Ainda há algum debate sobre o real impacto da trilha sonora. É um pouco como uma situação do ovo ou da galinha, com muitos argumentos fundamentados sobre por que um renascimento das raízes já estava em andamento quando o projeto chegou. Mas não há como negar o que veio depois. Uma onda de artistas com influência tradicional solidificou-se no gênero conhecido como “Americana”. No mainstream, novas bandas como Mumford & Sons alcançaram sucessos no topo das paradas, enquanto ícones como John Prine e Guy Clark desfrutaram de apreciação renovada. Até os artistas da trilha sonora deram saltos comerciais. Krauss se juntou a Robert Plant na vitória do Grammy Levantando Areiae Tyminski teve um sucesso de EDM com o falecido DJ Avicii.
Em todo o bluegrass e além, as multidões aumentaram e as oportunidades cresceram.

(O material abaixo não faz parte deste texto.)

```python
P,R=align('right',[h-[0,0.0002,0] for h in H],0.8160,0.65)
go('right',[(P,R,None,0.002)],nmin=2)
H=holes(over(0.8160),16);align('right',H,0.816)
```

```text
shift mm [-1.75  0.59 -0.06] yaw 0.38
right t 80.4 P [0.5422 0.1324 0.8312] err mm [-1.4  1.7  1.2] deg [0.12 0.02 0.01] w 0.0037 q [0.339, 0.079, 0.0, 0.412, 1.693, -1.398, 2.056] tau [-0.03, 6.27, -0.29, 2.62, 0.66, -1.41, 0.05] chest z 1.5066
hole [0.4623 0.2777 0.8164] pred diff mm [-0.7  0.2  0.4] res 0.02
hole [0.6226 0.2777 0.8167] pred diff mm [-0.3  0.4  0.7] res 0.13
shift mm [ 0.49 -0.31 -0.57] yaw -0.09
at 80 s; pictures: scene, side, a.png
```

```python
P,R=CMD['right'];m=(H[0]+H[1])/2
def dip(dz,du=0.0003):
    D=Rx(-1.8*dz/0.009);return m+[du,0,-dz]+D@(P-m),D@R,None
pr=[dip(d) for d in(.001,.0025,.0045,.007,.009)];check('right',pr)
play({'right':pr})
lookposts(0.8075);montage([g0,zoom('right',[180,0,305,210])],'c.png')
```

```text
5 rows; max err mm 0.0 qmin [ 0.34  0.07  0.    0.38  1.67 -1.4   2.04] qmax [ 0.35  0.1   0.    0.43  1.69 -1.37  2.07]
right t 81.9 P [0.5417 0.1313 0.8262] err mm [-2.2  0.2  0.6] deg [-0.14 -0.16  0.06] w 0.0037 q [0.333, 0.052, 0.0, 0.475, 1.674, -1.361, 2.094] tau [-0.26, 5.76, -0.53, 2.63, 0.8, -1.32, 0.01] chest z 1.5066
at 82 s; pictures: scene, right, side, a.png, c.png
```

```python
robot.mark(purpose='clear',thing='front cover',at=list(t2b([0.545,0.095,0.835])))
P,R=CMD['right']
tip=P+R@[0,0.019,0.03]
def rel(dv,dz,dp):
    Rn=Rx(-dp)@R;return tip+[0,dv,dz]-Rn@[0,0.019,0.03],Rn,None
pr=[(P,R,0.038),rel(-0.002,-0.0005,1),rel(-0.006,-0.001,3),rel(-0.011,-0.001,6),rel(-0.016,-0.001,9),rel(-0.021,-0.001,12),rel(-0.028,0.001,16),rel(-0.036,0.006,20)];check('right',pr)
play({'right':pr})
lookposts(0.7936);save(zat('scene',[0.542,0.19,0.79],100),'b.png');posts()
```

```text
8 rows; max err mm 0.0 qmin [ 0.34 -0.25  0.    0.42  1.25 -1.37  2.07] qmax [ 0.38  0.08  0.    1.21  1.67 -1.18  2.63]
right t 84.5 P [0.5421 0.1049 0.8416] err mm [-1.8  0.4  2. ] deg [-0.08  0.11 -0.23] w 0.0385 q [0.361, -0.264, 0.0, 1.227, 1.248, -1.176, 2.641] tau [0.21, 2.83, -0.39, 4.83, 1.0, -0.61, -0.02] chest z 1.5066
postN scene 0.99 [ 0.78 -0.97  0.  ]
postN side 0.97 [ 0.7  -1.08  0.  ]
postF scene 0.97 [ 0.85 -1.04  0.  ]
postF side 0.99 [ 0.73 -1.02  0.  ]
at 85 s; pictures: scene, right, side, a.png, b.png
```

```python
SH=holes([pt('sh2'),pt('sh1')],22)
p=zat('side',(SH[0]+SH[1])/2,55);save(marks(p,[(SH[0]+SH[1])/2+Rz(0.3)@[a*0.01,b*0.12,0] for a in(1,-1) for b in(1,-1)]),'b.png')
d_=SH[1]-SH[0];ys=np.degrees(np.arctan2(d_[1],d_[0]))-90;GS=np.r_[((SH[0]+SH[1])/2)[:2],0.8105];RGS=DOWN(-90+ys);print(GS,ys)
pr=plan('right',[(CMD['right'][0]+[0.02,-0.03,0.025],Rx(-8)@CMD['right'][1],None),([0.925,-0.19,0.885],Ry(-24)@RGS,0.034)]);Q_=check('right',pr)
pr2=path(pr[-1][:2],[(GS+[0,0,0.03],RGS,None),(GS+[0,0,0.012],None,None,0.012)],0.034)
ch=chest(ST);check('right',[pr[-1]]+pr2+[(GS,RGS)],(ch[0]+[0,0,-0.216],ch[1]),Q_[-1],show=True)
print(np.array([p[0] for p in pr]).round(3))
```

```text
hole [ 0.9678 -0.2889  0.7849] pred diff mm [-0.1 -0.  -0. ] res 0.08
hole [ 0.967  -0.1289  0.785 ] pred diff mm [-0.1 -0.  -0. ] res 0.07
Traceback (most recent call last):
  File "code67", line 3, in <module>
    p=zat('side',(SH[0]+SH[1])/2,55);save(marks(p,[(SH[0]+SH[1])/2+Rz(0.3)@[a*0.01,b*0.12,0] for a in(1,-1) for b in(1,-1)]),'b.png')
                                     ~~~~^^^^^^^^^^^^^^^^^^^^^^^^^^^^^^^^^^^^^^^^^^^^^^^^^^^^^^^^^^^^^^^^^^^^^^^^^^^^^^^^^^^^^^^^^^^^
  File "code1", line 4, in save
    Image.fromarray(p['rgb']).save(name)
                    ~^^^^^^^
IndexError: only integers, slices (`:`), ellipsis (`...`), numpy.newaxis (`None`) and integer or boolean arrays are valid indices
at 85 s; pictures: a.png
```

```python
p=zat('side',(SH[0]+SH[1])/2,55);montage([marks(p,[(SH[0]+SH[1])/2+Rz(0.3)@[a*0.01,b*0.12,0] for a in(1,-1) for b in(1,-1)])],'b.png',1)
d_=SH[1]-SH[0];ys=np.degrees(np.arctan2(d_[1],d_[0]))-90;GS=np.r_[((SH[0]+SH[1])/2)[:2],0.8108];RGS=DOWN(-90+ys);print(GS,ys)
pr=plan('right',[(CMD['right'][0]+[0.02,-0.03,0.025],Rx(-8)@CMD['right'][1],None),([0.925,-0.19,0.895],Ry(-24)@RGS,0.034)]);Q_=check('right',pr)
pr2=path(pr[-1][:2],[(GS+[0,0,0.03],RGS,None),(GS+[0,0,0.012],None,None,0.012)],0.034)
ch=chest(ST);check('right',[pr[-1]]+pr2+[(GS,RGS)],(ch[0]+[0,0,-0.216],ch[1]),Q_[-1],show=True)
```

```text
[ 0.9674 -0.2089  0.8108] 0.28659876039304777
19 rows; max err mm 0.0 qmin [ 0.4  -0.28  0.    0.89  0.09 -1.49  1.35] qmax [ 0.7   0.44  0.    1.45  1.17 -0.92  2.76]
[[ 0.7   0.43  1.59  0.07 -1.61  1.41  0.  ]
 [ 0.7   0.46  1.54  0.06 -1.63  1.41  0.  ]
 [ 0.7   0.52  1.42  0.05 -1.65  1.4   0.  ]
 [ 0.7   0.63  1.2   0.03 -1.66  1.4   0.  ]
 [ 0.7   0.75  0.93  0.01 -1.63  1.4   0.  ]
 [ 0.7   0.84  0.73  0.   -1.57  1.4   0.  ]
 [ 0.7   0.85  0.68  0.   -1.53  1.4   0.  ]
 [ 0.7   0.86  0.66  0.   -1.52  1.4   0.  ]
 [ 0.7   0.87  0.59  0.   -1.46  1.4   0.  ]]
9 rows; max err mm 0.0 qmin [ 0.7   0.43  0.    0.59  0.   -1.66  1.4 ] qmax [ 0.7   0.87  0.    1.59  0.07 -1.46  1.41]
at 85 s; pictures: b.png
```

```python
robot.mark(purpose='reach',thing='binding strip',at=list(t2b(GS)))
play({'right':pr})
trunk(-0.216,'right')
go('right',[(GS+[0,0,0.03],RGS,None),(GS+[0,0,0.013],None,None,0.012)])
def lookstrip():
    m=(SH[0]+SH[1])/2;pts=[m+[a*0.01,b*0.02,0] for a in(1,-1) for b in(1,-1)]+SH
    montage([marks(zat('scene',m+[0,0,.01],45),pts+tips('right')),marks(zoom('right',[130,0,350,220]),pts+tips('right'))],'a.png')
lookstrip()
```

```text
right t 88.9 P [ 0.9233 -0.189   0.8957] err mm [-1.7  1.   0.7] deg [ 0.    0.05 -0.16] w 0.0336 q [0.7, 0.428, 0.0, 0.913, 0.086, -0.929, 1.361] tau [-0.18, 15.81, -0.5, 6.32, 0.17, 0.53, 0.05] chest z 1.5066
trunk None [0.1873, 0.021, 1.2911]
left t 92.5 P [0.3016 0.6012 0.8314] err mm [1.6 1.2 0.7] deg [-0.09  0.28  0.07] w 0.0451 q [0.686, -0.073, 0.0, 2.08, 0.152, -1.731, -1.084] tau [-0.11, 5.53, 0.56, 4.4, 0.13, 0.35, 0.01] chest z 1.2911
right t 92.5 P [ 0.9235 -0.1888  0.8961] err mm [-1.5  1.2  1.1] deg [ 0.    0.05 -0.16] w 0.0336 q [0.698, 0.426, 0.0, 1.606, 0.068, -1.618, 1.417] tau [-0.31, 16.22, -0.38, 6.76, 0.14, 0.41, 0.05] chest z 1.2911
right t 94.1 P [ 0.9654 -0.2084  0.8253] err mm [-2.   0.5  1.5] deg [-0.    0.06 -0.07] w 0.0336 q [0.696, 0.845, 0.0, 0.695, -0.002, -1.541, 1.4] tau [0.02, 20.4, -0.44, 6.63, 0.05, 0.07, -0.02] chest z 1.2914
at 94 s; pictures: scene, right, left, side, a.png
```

“Tínhamos um público diversificado de pessoas que não estávamos acostumados a ver, e todos com a mesma pergunta: ‘Onde podemos encontrar mais músicas como essa?’” Explicou Tyminski. “Essa música tem uma dívida enorme com Ó irmão, onde estás?”
Talvez a melhor evidência da sua influência tenha sido a própria noite. Os ingressos para o show esgotado custavam quase US$ 500 no mercado secundário. No final do show, Burnett finalmente apareceu sob um coro de aplausos, dizendo que este filme era sobre a história da música folk americana. Fala com todos.
“Ouço coisas ruins sobre o nosso país, mas se você quiser saber o que há de bom nos Estados Unidos, ouça a nossa música, porque a música nos Estados Unidos é a melhor música do mundo”, disse ele. “As pessoas vieram de todo o mundo, em línguas diferentes, religiões diferentes, políticas diferentes, tudo isso diferente. Mas todos os músicos ouviram uns aos outros e criamos harmonia.”
O programa do Opry terminou exatamente na mesma harmonia, com todos os artistas cantando o refrão de “I’ll Fly Away” e a multidão batendo palmas de pé. Pelo menos naquele momento, havia poucos sinais de tristeza constante.